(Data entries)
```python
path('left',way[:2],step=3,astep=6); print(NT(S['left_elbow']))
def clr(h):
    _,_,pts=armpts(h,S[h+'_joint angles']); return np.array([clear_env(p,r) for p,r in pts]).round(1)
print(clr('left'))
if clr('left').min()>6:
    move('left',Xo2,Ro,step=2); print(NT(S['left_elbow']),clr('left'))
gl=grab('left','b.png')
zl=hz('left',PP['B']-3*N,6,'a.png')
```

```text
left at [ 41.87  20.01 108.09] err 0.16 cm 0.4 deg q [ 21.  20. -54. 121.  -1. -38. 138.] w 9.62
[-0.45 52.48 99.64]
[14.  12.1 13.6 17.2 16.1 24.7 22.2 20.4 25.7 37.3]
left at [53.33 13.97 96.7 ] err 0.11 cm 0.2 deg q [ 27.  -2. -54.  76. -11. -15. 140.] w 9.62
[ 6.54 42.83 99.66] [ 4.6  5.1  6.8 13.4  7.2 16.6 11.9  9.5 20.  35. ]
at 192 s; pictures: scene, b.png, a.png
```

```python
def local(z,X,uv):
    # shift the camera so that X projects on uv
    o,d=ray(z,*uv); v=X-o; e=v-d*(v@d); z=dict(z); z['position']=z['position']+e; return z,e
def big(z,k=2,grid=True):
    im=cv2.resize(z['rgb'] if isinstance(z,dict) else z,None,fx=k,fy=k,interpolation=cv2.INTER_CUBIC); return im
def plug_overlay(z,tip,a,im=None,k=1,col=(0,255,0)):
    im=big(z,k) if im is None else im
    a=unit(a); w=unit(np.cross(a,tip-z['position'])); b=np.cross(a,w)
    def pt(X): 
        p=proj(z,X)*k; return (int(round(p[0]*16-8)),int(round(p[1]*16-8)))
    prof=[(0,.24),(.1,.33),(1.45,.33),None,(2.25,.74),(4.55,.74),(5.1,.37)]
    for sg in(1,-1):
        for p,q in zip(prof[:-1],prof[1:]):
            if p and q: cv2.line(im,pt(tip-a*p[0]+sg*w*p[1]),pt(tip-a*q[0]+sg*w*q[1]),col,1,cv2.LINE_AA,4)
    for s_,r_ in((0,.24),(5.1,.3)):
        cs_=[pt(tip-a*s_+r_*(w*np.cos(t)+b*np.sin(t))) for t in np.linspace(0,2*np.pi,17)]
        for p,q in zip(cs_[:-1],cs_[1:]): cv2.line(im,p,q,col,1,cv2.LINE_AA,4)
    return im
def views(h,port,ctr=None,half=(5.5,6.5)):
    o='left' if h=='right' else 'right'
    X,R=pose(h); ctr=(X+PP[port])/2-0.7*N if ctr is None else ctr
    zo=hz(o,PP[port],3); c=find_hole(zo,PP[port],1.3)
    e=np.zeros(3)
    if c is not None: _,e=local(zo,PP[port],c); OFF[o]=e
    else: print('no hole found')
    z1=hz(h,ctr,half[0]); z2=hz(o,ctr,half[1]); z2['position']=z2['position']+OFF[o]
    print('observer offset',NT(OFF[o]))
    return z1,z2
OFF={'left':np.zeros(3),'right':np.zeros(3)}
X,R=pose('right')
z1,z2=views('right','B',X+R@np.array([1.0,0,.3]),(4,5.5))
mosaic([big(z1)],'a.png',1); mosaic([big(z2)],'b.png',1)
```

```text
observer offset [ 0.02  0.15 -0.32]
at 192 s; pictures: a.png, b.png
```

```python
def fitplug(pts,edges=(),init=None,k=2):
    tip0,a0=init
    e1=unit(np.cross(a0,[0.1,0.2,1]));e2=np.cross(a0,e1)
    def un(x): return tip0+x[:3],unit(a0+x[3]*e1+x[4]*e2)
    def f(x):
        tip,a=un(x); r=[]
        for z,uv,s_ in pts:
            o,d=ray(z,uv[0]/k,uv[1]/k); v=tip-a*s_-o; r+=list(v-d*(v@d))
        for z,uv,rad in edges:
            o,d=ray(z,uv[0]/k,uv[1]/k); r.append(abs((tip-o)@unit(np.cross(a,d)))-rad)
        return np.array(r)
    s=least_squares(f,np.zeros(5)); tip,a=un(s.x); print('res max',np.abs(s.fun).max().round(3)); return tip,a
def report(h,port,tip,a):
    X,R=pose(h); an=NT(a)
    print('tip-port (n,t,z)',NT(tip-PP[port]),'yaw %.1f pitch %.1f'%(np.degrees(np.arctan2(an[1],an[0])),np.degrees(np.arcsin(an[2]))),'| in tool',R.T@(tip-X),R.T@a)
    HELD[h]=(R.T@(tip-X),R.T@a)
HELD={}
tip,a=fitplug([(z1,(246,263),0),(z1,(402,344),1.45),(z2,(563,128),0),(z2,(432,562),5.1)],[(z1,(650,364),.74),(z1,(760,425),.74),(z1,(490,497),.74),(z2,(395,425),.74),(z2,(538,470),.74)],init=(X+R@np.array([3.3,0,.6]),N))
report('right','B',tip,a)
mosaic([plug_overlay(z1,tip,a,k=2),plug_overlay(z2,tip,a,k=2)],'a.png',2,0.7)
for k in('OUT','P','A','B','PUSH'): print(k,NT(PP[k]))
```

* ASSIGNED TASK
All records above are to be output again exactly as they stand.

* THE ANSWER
```python
path('left',way[:2],step=3,astep=6); print(NT(S['left_elbow']))
def clr(h):
    _,_,pts=armpts(h,S[h+'_joint angles']); return np.array([clear_env(p,r) for p,r in pts]).round(1)
print(clr('left'))
if clr('left').min()>6:
    move('left',Xo2,Ro,step=2); print(NT(S['left_elbow']),clr('left'))
gl=grab('left','b.png')
zl=hz('left',PP['B']-3*N,6,'a.png')
```

```text
left at [ 41.87  20.01 108.09] err 0.16 cm 0.4 deg q [ 21.  20. -54. 121.  -1. -38. 138.] w 9.62
[-0.45 52.48 99.64]
[14.  12.1 13.6 17.2 16.1 24.7 22.2 20.4 25.7 37.3]
left at [53.33 13.97 96.7 ] err 0.11 cm 0.2 deg q [ 27.  -2. -54.  76. -11. -15. 140.] w 9.62
[ 6.54 42.83 99.66] [ 4.6  5.1  6.8 13.4  7.2 16.6 11.9  9.5 20.  35. ]
at 192 s; pictures: scene, b.png, a.png
```

```python
def local(z,X,uv):
    # shift the camera so that X projects on uv
    o,d=ray(z,*uv); v=X-o; e=v-d*(v@d); z=dict(z); z['position']=z['position']+e; return z,e
def big(z,k=2,grid=True):
    im=cv2.resize(z['rgb'] if isinstance(z,dict) else z,None,fx=k,fy=k,interpolation=cv2.INTER_CUBIC); return im
def plug_overlay(z,tip,a,im=None,k=1,col=(0,255,0)):
    im=big(z,k) if im is None else im
    a=unit(a); w=unit(np.cross(a,tip-z['position'])); b=np.cross(a,w)
    def pt(X): 
        p=proj(z,X)*k; return (int(round(p[0]*16-8)),int(round(p[1]*16-8)))
    prof=[(0,.24),(.1,.33),(1.45,.33),None,(2.25,.74),(4.55,.74),(5.1,.37)]
    for sg in(1,-1):
        for p,q in zip(prof[:-1],prof[1:]):
            if p and q: cv2.line(im,pt(tip-a*p[0]+sg*w*p[1]),pt(tip-a*q[0]+sg*w*q[1]),col,1,cv2.LINE_AA,4)
    for s_,r_ in((0,.24),(5.1,.3)):
        cs_=[pt(tip-a*s_+r_*(w*np.cos(t)+b*np.sin(t))) for t in np.linspace(0,2*np.pi,17)]
        for p,q in zip(cs_[:-1],cs_[1:]): cv2.line(im,p,q,col,1,cv2.LINE_AA,4)
    return im
def views(h,port,ctr=None,half=(5.5,6.5)):
    o='left' if h=='right' else 'right'
    X,R=pose(h); ctr=(X+PP[port])/2-0.7*N if ctr is None else ctr
    zo=hz(o,PP[port],3); c=find_hole(zo,PP[port],1.3)
    e=np.zeros(3)
    if c is not None: _,e=local(zo,PP[port],c); OFF[o]=e
    else: print('no hole found')
    z1=hz(h,ctr,half[0]); z2=hz(o,ctr,half[1]); z2['position']=z2['position']+OFF[o]
    print('observer offset',NT(OFF[o]))
    return z1,z2
OFF={'left':np.zeros(3),'right':np.zeros(3)}
X,R=pose('right')
z1,z2=views('right','B',X+R@np.array([1.0,0,.3]),(4,5.5))
mosaic([big(z1)],'a.png',1); mosaic([big(z2)],'b.png',1)
```

```text
observer offset [ 0.02  0.15 -0.32]
at 192 s; pictures: a.png, b.png
```

```python
def fitplug(pts,edges=(),init=None,k=2):
    tip0,a0=init
    e1=unit(np.cross(a0,[0.1,0.2,1]));e2=np.cross(a0,e1)
    def un(x): return tip0+x[:3],unit(a0+x[3]*e1+x[4]*e2)
    def f(x):
        tip,a=un(x); r=[]
        for z,uv,s_ in pts:
            o,d=ray(z,uv[0]/k,uv[1]/k); v=tip-a*s_-o; r+=list(v-d*(v@d))
        for z,uv,rad in edges:
            o,d=ray(z,uv[0]/k,uv[1]/k); r.append(abs((tip-o)@unit(np.cross(a,d)))-rad)
        return np.array(r)
    s=least_squares(f,np.zeros(5)); tip,a=un(s.x); print('res max',np.abs(s.fun).max().round(3)); return tip,a
def report(h,port,tip,a):
    X,R=pose(h); an=NT(a)
    print('tip-port (n,t,z)',NT(tip-PP[port]),'yaw %.1f pitch %.1f'%(np.degrees(np.arctan2(an[1],an[0])),np.degrees(np.arcsin(an[2]))),'| in tool',R.T@(tip-X),R.T@a)
    HELD[h]=(R.T@(tip-X),R.T@a)
HELD={}
tip,a=fitplug([(z1,(246,263),0),(z1,(402,344),1.45),(z2,(563,128),0),(z2,(432,562),5.1)],[(z1,(650,364),.74),(z1,(760,425),.74),(z1,(490,497),.74),(z2,(395,425),.74),(z2,(538,470),.74)],init=(X+R@np.array([3.3,0,.6]),N))
report('right','B',tip,a)
mosaic([plug_overlay(z1,tip,a,k=2),plug_overlay(z2,tip,a,k=2)],'a.png',2,0.7)
for k in('OUT','P','A','B','PUSH'): print(k,NT(PP[k]))
```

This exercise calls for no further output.